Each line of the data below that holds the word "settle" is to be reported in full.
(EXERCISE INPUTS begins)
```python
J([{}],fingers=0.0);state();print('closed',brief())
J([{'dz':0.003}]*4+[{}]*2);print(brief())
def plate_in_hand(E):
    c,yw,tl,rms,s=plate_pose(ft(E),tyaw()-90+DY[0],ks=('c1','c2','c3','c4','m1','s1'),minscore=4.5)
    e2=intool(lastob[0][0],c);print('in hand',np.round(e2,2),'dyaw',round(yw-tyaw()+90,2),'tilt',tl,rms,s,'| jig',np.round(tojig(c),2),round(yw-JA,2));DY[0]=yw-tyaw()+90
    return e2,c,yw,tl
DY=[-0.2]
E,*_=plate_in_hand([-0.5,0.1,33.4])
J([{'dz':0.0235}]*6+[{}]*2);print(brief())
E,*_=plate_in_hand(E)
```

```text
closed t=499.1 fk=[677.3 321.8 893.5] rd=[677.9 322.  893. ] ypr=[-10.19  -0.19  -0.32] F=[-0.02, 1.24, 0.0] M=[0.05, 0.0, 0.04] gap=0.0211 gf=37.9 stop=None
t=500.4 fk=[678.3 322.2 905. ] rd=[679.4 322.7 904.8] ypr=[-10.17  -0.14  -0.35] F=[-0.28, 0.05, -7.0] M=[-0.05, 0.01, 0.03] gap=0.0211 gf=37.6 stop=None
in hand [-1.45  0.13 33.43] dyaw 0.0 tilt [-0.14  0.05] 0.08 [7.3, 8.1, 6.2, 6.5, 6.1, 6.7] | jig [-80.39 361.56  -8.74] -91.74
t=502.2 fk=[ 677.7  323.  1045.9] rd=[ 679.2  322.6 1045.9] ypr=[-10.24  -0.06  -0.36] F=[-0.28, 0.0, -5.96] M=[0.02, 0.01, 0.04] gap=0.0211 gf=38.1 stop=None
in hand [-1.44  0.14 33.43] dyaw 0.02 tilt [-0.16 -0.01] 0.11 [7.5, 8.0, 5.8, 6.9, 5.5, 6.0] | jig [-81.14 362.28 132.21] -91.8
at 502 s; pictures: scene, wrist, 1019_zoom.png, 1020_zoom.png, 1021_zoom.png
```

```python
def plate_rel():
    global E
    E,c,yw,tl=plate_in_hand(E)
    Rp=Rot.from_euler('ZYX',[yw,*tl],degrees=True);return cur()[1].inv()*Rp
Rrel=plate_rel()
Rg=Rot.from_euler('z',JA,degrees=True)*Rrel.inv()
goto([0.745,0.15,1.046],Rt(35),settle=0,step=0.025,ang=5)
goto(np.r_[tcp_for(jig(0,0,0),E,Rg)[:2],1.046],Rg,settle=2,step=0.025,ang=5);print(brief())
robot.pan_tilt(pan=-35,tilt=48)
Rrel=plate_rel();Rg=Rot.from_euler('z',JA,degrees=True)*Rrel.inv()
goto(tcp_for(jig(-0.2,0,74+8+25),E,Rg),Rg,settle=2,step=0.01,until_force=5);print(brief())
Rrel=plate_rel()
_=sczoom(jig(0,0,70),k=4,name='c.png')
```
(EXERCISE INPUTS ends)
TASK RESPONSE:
goto([0.745,0.15,1.046],Rt(35),settle=0,step=0.025,ang=5)
goto(np.r_[tcp_for(jig(0,0,0),E,Rg)[:2],1.046],Rg,settle=2,step=0.025,ang=5);print(brief())
goto(tcp_for(jig(-0.2,0,74+8+25),E,Rg),Rg,settle=2,step=0.01,until_force=5);print(brief())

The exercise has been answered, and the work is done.